Arjuna’s plea of sorrow, his plea of the recoil from slaughter, his

plea of the sense of sin, his plea of the unhappy results of his

action, are answered according to the highest knowledge and

ethical ideals to which his race and age had attained.

It is the creed of the Aryan fighter. “Know God,” it says,

“know thyself, help man; protect the Right, do without fear or

weakness or faltering thy work of battle in the world. Thou

art the eternal and imperishable Spirit, thy soul is here on its

upward path to immortality; life and death are nothing, sorrow

and wounds and suffering are nothing, for these things have to

be conquered and overcome.

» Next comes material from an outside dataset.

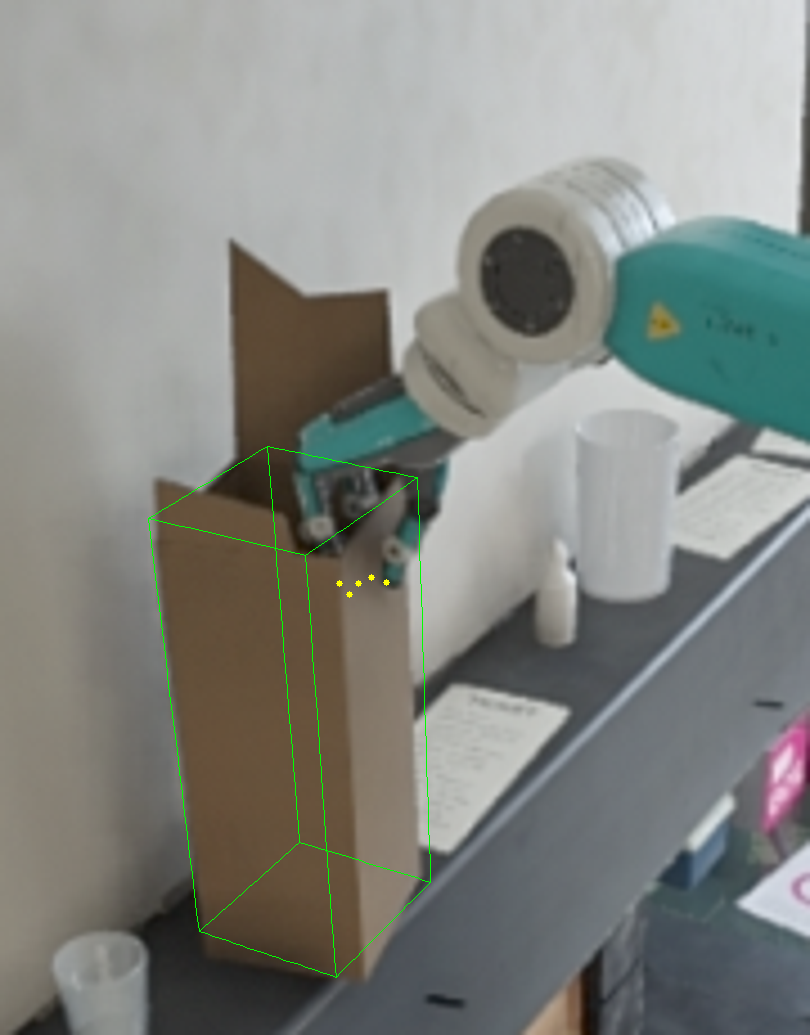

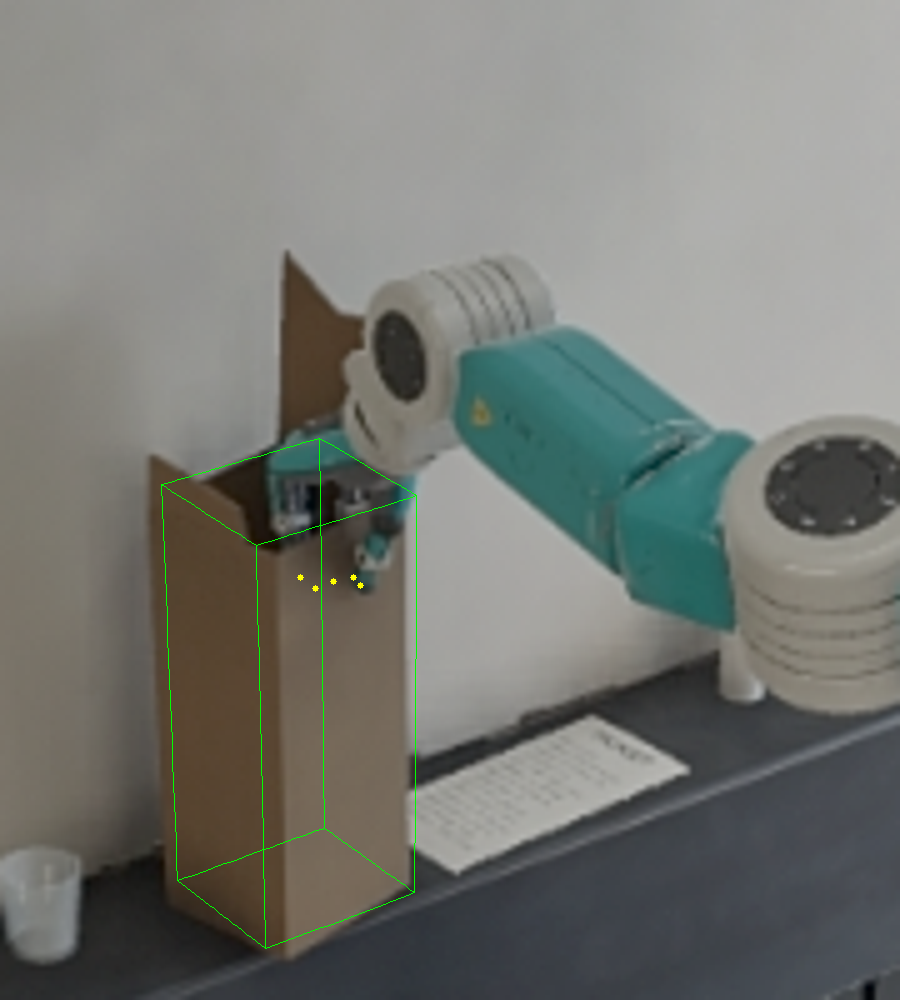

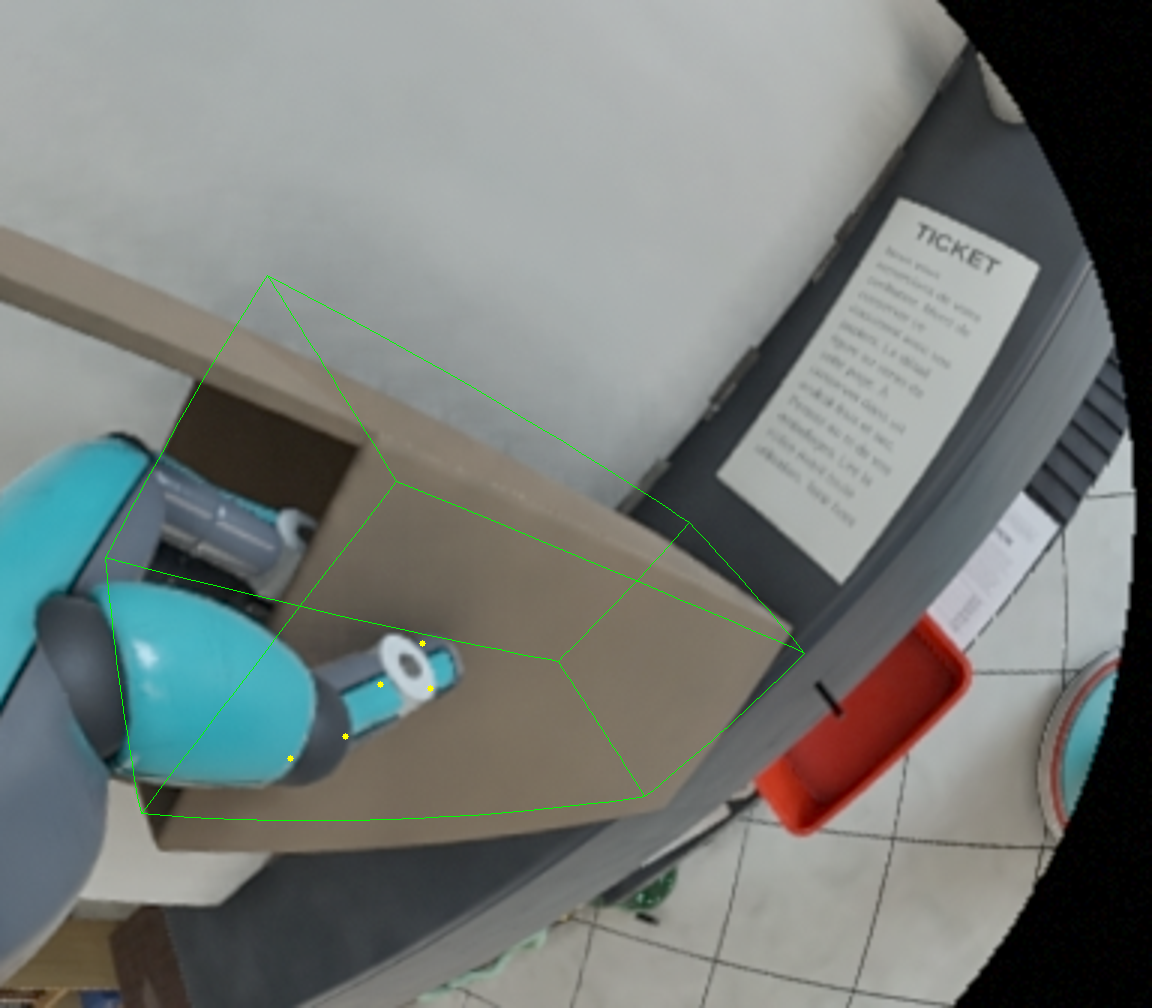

Look not at thy own pleasure and

gain and profit, but above and around, above at the shining

summits to which thou climbest, around at this world of battle

and trial in which good and evil, progress and retrogression are

locked in stern conflict.Men call to thee, their strong man, their

hero for help; help then, fight. Destroy when by destruction the

world must advance, but hate not that which thou destroyest,

neither grieve for all those who perish. Know everywhere the

one self, know all to be immortal souls and the body to be but

dust. Do thy work with a calm, strong and equal spirit; fight and

fall nobly or conquer mightily. For this is the work that God and

thy nature have given to thee to accomplish.”